Every day this week I’ve gone to the computer and googled the same question: “How many attackers Mumbai?” And I still haven’t gotten anything like a straight answer. Of course the official Indian story is “ten.” Right. Ten guys, kids by the look of them in the closed-circuit tv pictures, did all that? Well…that’s not actually impossible. I’m not one of these people that underestimate the bloodlust and craziness of ten teenagers with some basic training, a good plan, AKs with plenty of ammo, and heads full of cocaine’n’Quran. That’s a powerful cocktail, that cocaine/Quran mix. They’ll have to come up with a good street name for it, something like Mecca-chino. Keeps you awake and firing for two days straight.
Some parts of the story have been pretty well confirmed, like the guess that these guys were Kashmiris from Lashkar-e-Tayyiba. I suspected that’s what these Mumbaikar eyewitnesses were hinting at when they described the attackers as “pale” and “foreign-looking.” If you’ve seen their pictures, you’ll see they weren’t exactly pale by, say, Scottish standards, but to Mumbaikars they did look pale, like Kashmiris from up there where you have to wear a sweater a few weeks a year. Then there was the fact that the attackers carried almonds to munch. Almonds are the “State Tree” of Kashmir, believe it or not.
But as for numbers, that’s where the official story wears kind of thin. Ten guys did all that? Excuse me if I snicker. Of course the Mumbai police and Indian government would like to stick to that number because they only have nine bodies and one live prisoner. So if there were only ten guys, total, then they’re all accounted for, it’s a wrap, and we can all go on with our lives and drop embarrassing questions about where the rest went. Not to mention how come it took so long for the anti-terrorist Black Cats (Dudes, change that name!) to arrive, etc.
Unfortunately for the Delhi bureaucrats, there’s a very good source, this ex-CIA analyst lady named Farhana Ali, who says she has definite info that there were at least 23 attackers.

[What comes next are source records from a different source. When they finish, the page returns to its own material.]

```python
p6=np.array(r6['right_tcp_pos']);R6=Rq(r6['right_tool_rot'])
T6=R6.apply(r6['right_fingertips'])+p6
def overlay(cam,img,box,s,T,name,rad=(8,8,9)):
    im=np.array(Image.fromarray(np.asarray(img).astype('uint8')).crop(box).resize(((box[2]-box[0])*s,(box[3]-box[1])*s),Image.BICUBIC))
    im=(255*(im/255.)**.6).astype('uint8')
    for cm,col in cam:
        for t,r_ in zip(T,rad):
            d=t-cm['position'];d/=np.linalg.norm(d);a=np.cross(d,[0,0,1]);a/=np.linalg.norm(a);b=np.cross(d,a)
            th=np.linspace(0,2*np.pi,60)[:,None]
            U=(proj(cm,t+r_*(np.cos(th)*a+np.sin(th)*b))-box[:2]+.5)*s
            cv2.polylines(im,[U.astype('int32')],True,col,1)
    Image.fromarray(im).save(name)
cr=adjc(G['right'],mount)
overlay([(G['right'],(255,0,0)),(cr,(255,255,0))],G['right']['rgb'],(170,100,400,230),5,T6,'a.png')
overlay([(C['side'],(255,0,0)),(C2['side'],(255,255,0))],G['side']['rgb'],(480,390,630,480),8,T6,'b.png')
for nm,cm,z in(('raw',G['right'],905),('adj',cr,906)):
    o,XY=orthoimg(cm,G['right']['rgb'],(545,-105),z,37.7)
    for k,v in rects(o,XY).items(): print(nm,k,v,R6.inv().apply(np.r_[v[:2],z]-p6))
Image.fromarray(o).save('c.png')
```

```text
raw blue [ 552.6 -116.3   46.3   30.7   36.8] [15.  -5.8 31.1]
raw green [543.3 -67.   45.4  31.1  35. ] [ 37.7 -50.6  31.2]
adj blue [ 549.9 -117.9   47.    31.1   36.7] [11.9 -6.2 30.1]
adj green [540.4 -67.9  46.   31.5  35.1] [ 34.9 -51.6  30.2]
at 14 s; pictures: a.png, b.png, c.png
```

That sounds like a more reasonable number to me. And the evidence keeps piling up for a big attacking force, like the fact that they’ve discovered a second dinghy used to ferry the attackers into the city from their hijacked trawler.
And then of course there’s the fact that they did so much damage in so many different locations. That’s what made me guess, in the column I wrote while the attacks were in progress, that there were probably about 70 attackers.

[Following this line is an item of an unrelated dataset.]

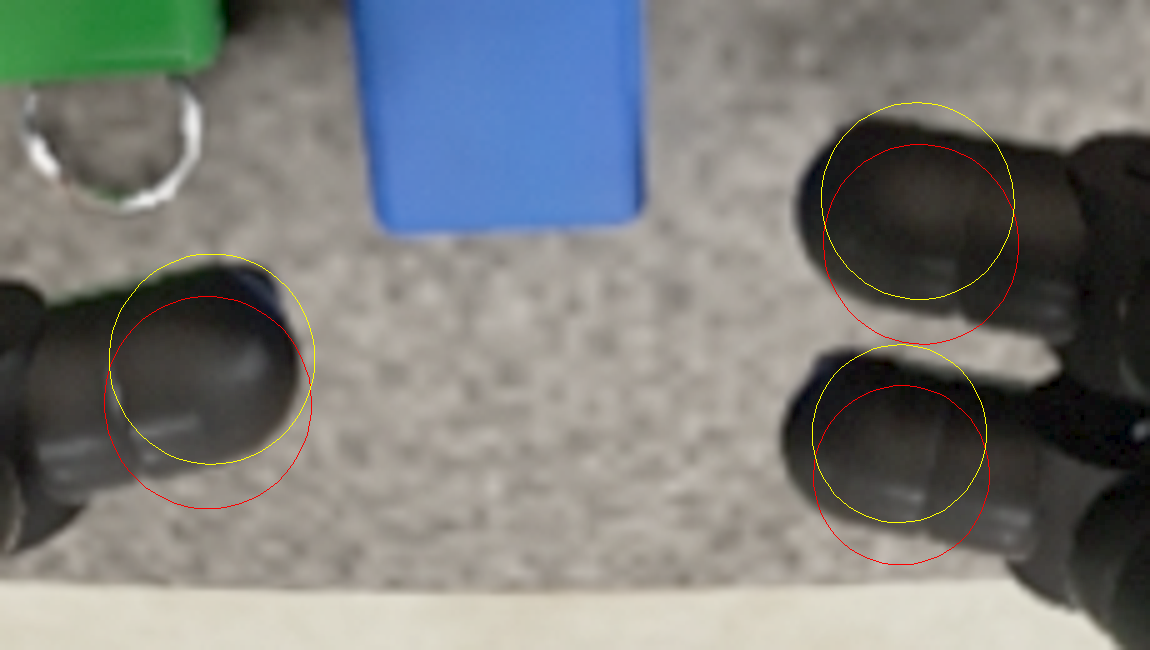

When I wrote that, I took the news reports of ten different sites that had been attacked to mean that there were ten separate sieges taking place in different locations in Mumbai. It turns out that, because the cops turned and ran like rabbits at the first shots, the attackers were able to walk down the middle of the damn street from one attack to the next, throwing grenades and shooting everyone in sight, like the two cokehead jihadis who walked into Leopold’s café, killed everyone they could, then strolled over to the Taj Mahal Hotel complex.

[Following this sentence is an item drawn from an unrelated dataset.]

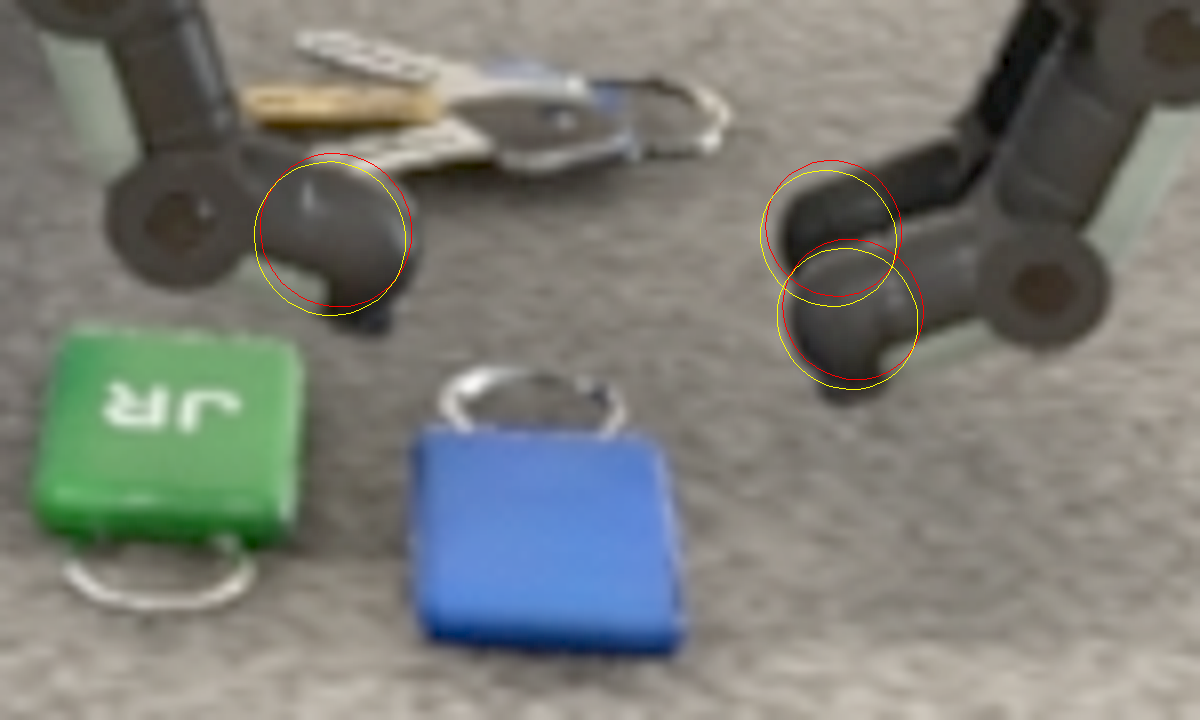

But were those two the only attackers in the Taj Mahal? If you were watching the news, you’ll remember that this is one of those incredibly gigantic old stone hotels that take up a whole city block. The place is solid and huge; no matter how many grenades went off in there, no matter how many fires started, it held up through days of fighting. It’s hard to imagine that two kids who strolled over from the café held it by themselves, especially since there’s also a story going around that the attackers had an inside confederate who was working in the Taj’s kitchen. (I can’t find the link for that story. Anybody got one?)
It’ll take a while for us to get a really solid number for the attackers. Too many people in authority in Mumbai and Delhi and Islamabad have reasons to keep the picture blurry for now. One thing that’s clear is that for all this talk about hi-tech “force multipliers,” these guys gave the whole world a lesson in how to multiply a miserable force, half a platoon of half-trained kids, into something with the power of a tactical nuke. Ten village kids from Kashmir gave a whole huge city a stroke it’ll take years to recover from, with a simple set of tactics. You may not like these tactics, but we’d better notice them. This habit of “It’s not moral so I’ll pretend it isn’t happening” really gets me down. So like it or not, listen up: the attacks showed what a lot of hostage-taking urban sieges have shown already: if you’re going to do one of these sieges, you have to kill ruthlessly, kill everyone in the enemy city from the moment you jam your clip in to the moment you die. Don’t ask questions, don’t ask who’s a Muslim (at least 40 Muslims were killed in Mumbai; these dudes weren’t counting turbans); kill everyone. Then hole up in the highest-value target you can find, because by doing that you, the half-trained guerrilla kid, go from a low-value military asset to a very high-value one. You take on the value of the target, because they’ll have to destroy it to get you.
If you think that’s an exaggeration or something, here’s a quote from the instructions the Mumbai attackers were given:
“…open random fire, kill as many people as you can, take hostages, then go to a vantage location and stay put.”